Nudes and our generation

An illustration for Nudes and Our Generation

An illustration for ‘Nudes and Our Generation’

Photos are common in communication; whether it be pictures of our trips, or of our pets, or selfies of ourselves, we are always using pictures in conversation. However, there is another, more debated side to selfies: nudes. 

There are many different things you should think about and decide before you make a decision to send them, and it should always be consensual.

“This sending of unsolicited nudes, or cyberflashing, is not only violent and pernicious, it’s entirely without consequences in 49 states,” says Payton Iheme and Christian Nunes from Marie Claire. “Exposing oneself in the street or on the subway could result in an arrest and fine; why shouldn’t doing so over DM, text, or AirDropping carry the same penalties?”

According to criminaldefenselawyer.com, “In North Carolina, sexting images of or to minors can be prosecuted under the state’s existing laws relating to child pornography and obscenity. Teens often believe that, if sexting is consensual, it’s not a crime. But that’s not how the law perceives it. Sexting images of minors—even with the recipient’s consent—can result in felony penalties and may require sex offender registration.” 

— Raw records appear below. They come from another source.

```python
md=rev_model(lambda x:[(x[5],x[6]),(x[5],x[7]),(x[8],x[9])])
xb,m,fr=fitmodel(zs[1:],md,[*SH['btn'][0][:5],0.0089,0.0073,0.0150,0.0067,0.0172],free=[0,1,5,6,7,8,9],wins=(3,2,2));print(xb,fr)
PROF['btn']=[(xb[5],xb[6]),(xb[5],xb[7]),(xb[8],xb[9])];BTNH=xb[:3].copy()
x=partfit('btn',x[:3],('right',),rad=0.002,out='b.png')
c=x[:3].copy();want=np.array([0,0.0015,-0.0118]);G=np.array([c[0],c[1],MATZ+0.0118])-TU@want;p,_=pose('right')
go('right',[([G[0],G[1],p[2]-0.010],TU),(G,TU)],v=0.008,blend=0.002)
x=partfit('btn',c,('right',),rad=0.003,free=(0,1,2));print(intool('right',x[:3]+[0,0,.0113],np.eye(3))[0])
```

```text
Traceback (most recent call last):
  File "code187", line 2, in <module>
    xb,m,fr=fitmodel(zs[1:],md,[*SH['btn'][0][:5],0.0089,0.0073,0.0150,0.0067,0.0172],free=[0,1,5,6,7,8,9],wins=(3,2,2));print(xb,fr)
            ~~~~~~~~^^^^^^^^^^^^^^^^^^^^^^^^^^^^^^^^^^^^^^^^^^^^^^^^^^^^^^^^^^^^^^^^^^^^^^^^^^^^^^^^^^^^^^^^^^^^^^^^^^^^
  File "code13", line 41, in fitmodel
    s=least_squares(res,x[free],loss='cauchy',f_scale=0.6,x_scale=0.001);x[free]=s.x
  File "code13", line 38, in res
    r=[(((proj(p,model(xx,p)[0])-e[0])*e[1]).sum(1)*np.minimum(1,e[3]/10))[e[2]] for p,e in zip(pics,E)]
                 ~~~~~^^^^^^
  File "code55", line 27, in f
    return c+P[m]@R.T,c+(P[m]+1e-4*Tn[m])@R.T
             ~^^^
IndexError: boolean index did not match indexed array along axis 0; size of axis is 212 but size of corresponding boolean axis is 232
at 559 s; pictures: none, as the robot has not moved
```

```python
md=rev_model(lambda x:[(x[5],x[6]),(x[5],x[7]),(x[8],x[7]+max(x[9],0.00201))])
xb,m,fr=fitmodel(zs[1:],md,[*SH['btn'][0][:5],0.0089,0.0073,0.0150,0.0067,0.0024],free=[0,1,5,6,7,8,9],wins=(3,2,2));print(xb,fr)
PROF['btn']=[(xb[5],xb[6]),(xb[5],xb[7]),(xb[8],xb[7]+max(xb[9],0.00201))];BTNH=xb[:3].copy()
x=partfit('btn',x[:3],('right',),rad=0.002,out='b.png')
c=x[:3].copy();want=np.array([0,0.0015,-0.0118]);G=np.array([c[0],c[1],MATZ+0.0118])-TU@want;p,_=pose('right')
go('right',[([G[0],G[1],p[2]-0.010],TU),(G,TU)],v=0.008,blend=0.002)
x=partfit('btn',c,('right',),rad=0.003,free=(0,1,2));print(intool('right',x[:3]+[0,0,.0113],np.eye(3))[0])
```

Regardless of the fact that it is against the law to send nudes doesn’t mean that you can’t receive or send them. In fact, a 2018 Bumble survey found that 1 in 3 women had received an unsolicited nude photo during their lifetime: 96 percent of women were unhappy to receive them.

The most common example we see of nudes\sexting is in Gen Z and Millenials. Obviously, a lot of Gen Z are minors, which causes a lot of problems with this law. There are many loopholes that one can go through, such as lying about your age; however, this can be dangerous. You can not only get the person you are talking to registered as a sex offender but also yourself.

“Sexting is connected with trauma and violence. Youth who engage in sexting are three times more likely to experience emotional victimization and are also more likely to experience dating relationship violence,” According to Evidence Based Living. “It is also connected with bullying. One study found youth who have sent sexually suggestive photos and videos are five times more likely to experience cyberbullying.”

Despite bullying being condemned for many decades, people continue to use their biases and grudges to harm others. With nudes becoming more of a common exchange, the possibility for suggestive photos to be nonconsensually shared is becoming a major concern. 

People use these images for a variety of emotional manipulation tactics, two of them being blackmail and revenge. 

“Once an image, screenshot or video is distributed on social media, it can be seen by huge numbers of people in a very short period of time,” reports Cybersmile. “If explicit images or videos are seen by the victim’s peers – this could lead to them being ‘slut-shamed’ and can also potentially attract unwanted and possibly predacious attention, putting the victim in danger.”

Revenge porn is when you share someone else’s nudes on the internet without their consent or knowledge, and is a reason for online and in-person ridiculing. This is usually done by an ex partner or friend.

Blackmailing (otherwise known as sextortion) is relatively obvious in what it’s used for. It’s when someone threatens to spread the nudes that were sent to them to get what they want. It’s awful, stressful, and painfully common. 

Thankfully both revenge porn and sextortion are illegal, and you can press charges, whether you gave the photos with full consent or not. 

While sexting is something that is not restricted to one gender, the perception of sexting is often different between genders. 

Cornell University states “For boys, participating in sexting can damage their reputation among adults, but sending and receiving sexually explicit content can also bolster the reputation of males among their peers. 

The researchers found that girls’ reputations are more likely to be negatively impacted by sexting, generating feelings of disdain from adults and their peers.” 

In one study taken in 2016 in the United States, it was found that 51.5% of sexting participants were males, and 48.5% were females. However, there are many factors that go into these statistics, such as environment, family, friends, partners, and peer/relationship pressure, among others.

In some cases, peer and relationship pressure are the reasons nudes are sent, especially with teenagers.

“Teenage girls sometime receive pressure to engage in sexting from their friends, because they are involved in sexting themselves. If they are in a relationship, they could be made to feel like they should be sexting because ‘everybody else is doing it’.”

However, social pressure is not restricted to just girls.

“A majority of teenage boys will participate in sexting at some point,” Cybersmile states. “If someone has a group of friends that do ‘sext’ and they choose not to – their friends could ridicule them for not participating, thinking he has ‘something to hide.’ Boys can also be pressured by their girlfriend or boyfriend to engage in sexting in the same ways that a female can be pressured.”

Nudes can often be viewed as ‘cool’ or ‘adult’, resulting in many to act impulsively or be easily persuaded into partaking in sexting, although it is possible many will end up regretting the decision.